Je sais aujourd’hui que je ne suis pas condamnée, que je peux connaître le partage et l’intimité sans risquer ma peau à la première étreinte. Ces notions étrangères à ma construction peinent à s’ancrer mais j’ai pleine foi en l’idée d’y parvenir.
J’ai encore des saignements intempestifs lorsque je suis en contact, même de loin, avec elle, mais j’envisage de pouvoir un jour être mère si je le souhaite.
Je suis à l’aube du deuil de ma mère encore vivante, et pourtant je suis épuisée. Épuisée des dix années qu’il m’a fallu pour sortir de la honte, de l’indicible, mettre des mots sur ce qui m’empêchait de vivre pour tout bonnement m’y autoriser.
Cette guerre je ne la dois pas à mon statut de victime mais à l’omerta du silence, du tabou de l’inceste, avec dans mon cas la particularité maternelle.
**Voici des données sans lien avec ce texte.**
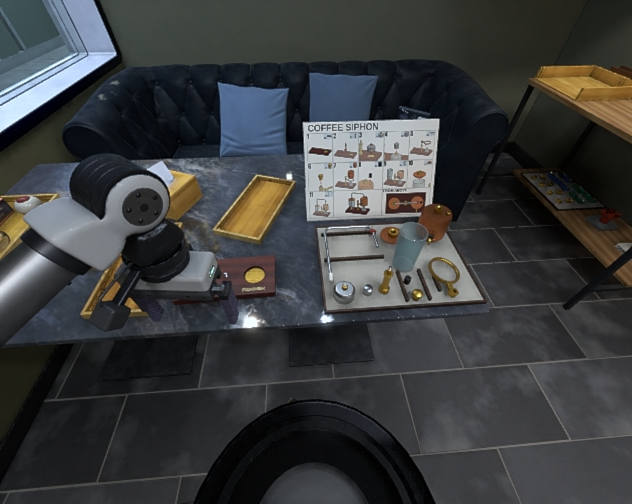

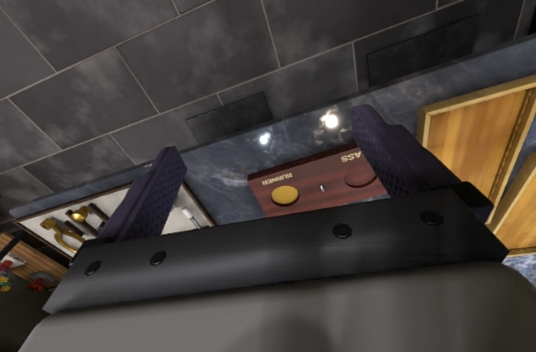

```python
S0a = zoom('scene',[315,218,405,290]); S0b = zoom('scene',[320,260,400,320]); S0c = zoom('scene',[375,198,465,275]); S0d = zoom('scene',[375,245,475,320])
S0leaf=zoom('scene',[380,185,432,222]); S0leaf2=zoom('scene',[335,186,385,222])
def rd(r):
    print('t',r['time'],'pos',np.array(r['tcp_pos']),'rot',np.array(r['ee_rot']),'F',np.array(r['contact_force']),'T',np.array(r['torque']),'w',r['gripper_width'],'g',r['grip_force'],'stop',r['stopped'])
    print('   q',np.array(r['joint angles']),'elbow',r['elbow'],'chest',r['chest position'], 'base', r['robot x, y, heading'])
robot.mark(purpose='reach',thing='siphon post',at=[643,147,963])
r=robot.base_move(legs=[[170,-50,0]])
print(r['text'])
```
Cesser d’ériger la famille comme temple inaliénable et la maternité comme absolution suprême, c’est aussi libérer des paroles, et sauver des vies.
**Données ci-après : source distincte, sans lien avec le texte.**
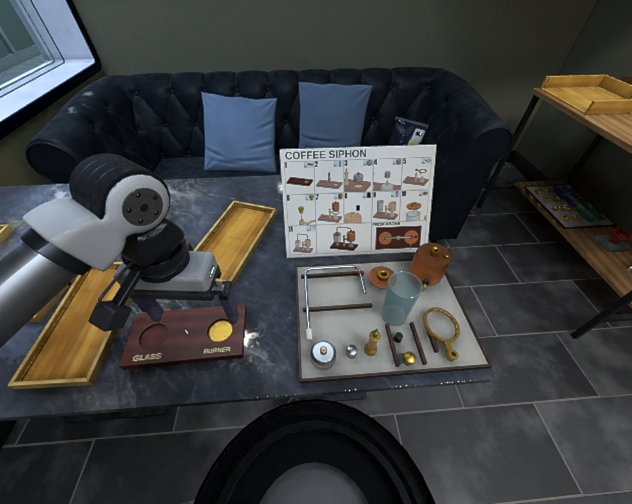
Bonjour Marine, merci infiniment de votre témoignage. Il résonne terriblement. Je suis fille d’une maman médecin, et je viens d’apprendre qu’elle a violée ma soeur et potentiellement moi, mais je ne m’en souviens pas. Merci de votre parole infiniment vraie et courageuse, et bravo de parler, et surtout bravo d’avoir trouvé les ressources pour survivre, et surtout vivre. Je suis maman d’une petite fille de quatre ans, et je fais de mon mieux pour lui permettre d’exister pleinement, ultra vigilante à mes contacts, mes élans naturels de calins et ses besoins. Heureuse de toujours lui poser la question de son envie, et de la respecter. Une véritable transformation du passé, et vous lire me confirme qu’il est possible de construire autre chose. Sincèrement, encore merci.